So what to do what to do?????PRAY that will help. Desending through 4000' @ about 700fpm. OK time to declare and feather both engines. NO lie, hand on the props and PTT. "PIT approach ***** is (holy cow here come both engines as I pass through 2800') ah ah got the field in sight requesting lower."
Never asked the program manager why it did that. Didn't want to know that I did it. Opps.
I think it might have been vapor lock. Any thoughts on that.
On your pre-flight inspection (once a day), power up the boost pumps and look for fuel leaks, or any sign of fuel beneath the cowlings. This is particularly true on the turbocharged aircraft.
There is an service bulletin to check the security of the six bolts that hold the fuel pump housing together every (I think) 25 hours.

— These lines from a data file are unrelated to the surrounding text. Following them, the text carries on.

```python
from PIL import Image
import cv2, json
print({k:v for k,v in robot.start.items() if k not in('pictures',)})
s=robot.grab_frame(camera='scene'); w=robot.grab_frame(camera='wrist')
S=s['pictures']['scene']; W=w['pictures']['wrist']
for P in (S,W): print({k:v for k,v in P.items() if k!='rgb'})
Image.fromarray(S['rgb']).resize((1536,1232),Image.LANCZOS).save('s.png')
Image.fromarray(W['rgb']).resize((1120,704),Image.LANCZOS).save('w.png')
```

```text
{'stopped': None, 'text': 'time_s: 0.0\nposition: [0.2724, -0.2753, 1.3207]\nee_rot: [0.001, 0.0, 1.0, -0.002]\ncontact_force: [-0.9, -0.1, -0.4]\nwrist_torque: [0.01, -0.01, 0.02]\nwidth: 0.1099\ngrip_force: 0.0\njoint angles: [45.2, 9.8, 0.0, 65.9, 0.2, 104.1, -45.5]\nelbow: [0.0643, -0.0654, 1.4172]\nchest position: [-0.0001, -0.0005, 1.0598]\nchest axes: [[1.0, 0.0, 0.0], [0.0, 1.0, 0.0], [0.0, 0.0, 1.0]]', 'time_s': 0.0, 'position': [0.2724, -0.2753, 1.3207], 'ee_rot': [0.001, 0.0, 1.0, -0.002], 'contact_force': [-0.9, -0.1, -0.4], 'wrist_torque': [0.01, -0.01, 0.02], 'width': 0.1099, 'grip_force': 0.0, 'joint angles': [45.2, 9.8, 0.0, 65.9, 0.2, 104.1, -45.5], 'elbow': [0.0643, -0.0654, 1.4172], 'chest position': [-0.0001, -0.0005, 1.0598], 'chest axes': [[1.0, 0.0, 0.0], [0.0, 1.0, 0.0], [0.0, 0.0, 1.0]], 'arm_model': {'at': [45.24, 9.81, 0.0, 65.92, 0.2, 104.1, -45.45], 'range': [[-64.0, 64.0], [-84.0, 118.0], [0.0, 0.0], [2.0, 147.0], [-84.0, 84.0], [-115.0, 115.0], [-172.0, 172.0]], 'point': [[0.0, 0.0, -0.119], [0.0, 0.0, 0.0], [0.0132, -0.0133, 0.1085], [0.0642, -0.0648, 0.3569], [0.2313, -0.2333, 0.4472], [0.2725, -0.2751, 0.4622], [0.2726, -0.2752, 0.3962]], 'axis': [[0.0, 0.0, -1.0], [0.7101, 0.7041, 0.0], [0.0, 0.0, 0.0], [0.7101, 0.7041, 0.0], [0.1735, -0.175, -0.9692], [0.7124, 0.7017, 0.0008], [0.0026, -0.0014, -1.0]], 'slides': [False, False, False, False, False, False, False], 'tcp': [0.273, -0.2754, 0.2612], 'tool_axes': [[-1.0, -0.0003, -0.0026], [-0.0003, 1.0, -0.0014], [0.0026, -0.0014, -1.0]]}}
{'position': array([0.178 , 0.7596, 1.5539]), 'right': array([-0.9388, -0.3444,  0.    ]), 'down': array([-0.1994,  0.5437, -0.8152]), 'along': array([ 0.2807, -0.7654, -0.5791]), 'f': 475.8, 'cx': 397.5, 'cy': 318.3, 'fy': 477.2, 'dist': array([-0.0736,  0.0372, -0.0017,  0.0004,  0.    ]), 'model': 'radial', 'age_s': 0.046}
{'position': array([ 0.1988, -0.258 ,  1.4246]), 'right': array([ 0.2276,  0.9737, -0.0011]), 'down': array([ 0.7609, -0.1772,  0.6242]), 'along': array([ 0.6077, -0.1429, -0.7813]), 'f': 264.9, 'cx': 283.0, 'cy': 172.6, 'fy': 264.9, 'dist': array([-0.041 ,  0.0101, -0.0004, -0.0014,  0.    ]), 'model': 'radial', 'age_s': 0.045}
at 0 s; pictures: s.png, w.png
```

On the turbocharged aircraft these bolts are difficult to access and the additional heat of the turbo installation causes greater thermal stress.
If you perform a search of Navajo accidents on the NTSB site you will be surprised how many fire & fuel exhaustion losses there are.
The Navajo is a good flying aircraft. Like some pilots said on this board, the turbocharged engines require a little more TLC.
That "care of turbos" aspect is very important. Bring the throttles up smoothly to about 30 % of their range of motion. As the plane starts down the runway, the turbos "catch up" and the sound and power improve quite distinctly. Now, move the throttles all the way up from there, to about a three second count. Engine guages check, airspeed alive, no warnings. Prime mentally for engine failure throughout the roll, and right up until you are out of usable runway.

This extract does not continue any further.